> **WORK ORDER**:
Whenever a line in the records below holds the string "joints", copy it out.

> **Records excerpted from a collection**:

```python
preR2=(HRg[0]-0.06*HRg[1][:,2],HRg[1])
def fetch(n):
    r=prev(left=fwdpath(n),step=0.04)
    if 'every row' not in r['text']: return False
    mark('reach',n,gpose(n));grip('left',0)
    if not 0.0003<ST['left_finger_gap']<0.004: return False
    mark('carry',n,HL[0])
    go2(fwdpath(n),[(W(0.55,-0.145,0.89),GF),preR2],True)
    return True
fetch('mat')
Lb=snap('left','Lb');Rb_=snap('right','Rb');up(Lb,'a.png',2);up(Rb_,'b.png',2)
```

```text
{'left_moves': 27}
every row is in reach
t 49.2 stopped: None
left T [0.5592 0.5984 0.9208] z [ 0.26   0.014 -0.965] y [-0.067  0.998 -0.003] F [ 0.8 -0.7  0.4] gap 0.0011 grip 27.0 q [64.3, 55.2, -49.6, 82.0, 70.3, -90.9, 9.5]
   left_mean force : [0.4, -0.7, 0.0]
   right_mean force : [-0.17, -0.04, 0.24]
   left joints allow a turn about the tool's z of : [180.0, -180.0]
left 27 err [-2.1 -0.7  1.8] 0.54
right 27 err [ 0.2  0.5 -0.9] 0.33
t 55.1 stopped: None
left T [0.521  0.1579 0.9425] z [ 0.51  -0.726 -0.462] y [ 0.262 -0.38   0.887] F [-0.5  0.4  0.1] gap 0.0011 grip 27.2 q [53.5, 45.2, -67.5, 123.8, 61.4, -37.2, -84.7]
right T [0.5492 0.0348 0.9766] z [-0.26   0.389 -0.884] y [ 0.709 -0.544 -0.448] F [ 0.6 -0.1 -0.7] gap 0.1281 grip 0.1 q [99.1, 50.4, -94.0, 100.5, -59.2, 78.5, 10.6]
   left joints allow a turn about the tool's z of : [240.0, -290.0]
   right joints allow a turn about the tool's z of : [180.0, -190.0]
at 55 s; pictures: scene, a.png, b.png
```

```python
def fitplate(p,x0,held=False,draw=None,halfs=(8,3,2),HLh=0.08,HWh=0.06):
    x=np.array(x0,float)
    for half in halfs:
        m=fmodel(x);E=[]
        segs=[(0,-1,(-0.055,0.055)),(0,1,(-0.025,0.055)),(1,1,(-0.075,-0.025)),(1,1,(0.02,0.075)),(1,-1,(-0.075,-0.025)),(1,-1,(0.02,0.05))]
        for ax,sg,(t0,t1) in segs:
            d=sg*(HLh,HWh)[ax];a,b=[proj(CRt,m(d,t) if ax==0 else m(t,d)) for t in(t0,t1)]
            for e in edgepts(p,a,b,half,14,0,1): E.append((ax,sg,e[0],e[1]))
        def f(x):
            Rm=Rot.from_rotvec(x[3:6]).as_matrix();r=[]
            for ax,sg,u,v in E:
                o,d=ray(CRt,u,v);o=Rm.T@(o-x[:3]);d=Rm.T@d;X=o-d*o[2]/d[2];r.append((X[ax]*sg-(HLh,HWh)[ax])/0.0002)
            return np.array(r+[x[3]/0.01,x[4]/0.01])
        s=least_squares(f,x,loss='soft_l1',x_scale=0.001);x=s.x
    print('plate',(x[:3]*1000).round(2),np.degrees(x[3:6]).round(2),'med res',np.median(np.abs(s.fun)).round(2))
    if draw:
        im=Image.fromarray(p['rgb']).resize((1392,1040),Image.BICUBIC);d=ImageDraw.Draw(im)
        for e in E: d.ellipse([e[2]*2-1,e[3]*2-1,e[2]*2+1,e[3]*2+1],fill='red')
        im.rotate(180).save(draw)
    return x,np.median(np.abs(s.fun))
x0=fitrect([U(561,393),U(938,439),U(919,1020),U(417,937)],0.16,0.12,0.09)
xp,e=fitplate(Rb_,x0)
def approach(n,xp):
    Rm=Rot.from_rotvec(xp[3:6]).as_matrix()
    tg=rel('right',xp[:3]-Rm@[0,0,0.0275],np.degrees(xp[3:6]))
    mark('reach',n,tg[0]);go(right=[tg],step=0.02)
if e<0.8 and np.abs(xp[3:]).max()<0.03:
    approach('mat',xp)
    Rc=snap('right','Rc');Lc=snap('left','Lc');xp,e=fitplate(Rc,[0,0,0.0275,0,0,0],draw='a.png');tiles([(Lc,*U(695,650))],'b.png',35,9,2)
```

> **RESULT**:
   left joints allow a turn about the tool's z of : [180.0, -180.0]
   left joints allow a turn about the tool's z of : [240.0, -290.0]
   right joints allow a turn about the tool's z of : [180.0, -190.0]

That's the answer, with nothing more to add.